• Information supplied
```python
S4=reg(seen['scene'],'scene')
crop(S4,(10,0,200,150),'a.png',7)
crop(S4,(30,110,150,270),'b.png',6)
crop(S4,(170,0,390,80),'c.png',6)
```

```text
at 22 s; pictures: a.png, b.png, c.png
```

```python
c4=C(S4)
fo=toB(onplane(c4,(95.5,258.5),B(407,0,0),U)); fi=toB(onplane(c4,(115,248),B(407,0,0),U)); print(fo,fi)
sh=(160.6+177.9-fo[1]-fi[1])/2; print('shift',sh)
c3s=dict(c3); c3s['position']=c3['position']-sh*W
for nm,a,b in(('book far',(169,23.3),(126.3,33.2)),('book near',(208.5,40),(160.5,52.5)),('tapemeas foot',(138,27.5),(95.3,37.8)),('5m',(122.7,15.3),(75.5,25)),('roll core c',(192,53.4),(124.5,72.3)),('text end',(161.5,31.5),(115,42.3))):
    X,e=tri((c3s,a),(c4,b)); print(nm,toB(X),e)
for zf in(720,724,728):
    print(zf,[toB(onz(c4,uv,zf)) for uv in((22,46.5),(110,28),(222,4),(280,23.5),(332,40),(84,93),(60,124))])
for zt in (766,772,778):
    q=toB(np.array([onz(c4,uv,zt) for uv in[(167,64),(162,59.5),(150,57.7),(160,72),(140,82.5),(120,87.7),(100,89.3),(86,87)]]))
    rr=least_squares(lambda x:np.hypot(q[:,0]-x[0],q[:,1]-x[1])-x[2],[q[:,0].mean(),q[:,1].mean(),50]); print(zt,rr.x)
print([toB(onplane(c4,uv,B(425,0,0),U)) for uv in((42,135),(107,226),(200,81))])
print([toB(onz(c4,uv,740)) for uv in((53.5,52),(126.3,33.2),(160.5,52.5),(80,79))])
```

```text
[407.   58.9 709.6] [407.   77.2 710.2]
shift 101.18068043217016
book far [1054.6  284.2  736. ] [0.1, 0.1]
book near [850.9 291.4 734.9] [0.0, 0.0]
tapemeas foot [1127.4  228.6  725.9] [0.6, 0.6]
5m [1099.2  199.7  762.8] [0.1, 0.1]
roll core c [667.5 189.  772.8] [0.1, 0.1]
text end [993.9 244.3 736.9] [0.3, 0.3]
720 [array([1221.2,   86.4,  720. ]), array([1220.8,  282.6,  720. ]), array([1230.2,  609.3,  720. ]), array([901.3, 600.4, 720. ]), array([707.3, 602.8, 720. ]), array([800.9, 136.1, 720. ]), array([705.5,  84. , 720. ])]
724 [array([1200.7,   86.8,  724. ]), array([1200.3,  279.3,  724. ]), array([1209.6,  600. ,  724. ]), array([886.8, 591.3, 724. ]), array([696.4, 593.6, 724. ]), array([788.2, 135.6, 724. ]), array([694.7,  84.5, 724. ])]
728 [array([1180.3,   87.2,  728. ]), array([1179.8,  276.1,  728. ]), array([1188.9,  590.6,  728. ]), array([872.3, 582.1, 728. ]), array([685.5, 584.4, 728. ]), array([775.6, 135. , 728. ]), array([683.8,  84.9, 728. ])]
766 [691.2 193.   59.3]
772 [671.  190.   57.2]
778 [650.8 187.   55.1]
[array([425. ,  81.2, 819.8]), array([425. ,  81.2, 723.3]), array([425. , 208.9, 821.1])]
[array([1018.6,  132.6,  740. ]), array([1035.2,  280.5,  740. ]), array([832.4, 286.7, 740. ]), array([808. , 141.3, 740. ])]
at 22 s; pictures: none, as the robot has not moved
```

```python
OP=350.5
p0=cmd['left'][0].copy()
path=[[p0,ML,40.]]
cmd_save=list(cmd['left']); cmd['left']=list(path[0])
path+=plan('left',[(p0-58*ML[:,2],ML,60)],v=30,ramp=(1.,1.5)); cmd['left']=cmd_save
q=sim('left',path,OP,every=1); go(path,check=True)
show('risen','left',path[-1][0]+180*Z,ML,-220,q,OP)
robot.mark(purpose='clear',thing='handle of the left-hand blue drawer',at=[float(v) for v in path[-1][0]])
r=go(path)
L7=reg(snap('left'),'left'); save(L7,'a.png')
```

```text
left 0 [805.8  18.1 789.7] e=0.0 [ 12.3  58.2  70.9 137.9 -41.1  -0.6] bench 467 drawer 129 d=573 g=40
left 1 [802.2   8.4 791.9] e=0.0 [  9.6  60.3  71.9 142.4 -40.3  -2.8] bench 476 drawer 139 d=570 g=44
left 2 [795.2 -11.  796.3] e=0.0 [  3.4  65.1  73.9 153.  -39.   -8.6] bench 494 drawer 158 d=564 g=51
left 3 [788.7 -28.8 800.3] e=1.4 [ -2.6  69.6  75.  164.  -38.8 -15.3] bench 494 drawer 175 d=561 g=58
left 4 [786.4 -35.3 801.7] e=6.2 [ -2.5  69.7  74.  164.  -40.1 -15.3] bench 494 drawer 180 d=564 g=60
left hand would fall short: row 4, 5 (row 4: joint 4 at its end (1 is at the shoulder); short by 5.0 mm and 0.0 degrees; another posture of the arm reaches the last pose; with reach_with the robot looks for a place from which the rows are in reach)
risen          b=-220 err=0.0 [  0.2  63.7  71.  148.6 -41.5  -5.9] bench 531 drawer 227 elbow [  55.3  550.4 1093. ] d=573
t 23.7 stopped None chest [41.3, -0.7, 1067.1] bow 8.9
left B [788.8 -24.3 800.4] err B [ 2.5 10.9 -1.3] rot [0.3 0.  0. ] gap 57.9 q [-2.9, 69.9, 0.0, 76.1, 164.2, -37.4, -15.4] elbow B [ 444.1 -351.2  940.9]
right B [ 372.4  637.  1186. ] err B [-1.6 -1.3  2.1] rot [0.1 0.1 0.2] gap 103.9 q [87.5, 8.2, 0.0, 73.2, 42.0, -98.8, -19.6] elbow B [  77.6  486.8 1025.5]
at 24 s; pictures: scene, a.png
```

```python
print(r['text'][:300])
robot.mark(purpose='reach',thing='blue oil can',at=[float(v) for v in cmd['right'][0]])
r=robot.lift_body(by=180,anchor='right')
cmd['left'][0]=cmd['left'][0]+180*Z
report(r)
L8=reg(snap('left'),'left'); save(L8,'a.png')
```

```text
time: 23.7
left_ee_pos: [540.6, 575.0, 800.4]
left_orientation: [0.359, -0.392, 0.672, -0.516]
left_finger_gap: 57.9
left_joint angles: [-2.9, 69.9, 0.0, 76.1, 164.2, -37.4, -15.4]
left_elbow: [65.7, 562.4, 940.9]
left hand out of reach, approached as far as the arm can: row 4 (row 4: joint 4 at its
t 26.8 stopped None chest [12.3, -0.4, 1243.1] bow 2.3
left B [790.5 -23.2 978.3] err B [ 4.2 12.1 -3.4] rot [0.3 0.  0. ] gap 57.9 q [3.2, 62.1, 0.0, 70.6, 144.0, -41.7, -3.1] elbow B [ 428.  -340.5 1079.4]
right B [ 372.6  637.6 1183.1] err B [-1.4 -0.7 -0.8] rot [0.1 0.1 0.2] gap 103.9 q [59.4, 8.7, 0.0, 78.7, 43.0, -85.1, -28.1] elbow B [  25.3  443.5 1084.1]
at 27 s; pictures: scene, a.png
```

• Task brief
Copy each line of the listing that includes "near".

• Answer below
for nm,a,b in(('book far',(169,23.3),(126.3,33.2)),('book near',(208.5,40),(160.5,52.5)),('tapemeas foot',(138,27.5),(95.3,37.8)),('5m',(122.7,15.3),(75.5,25)),('roll core c',(192,53.4),(124.5,72.3)),('text end',(161.5,31.5),(115,42.3))):
book near [850.9 291.4 734.9] [0.0, 0.0]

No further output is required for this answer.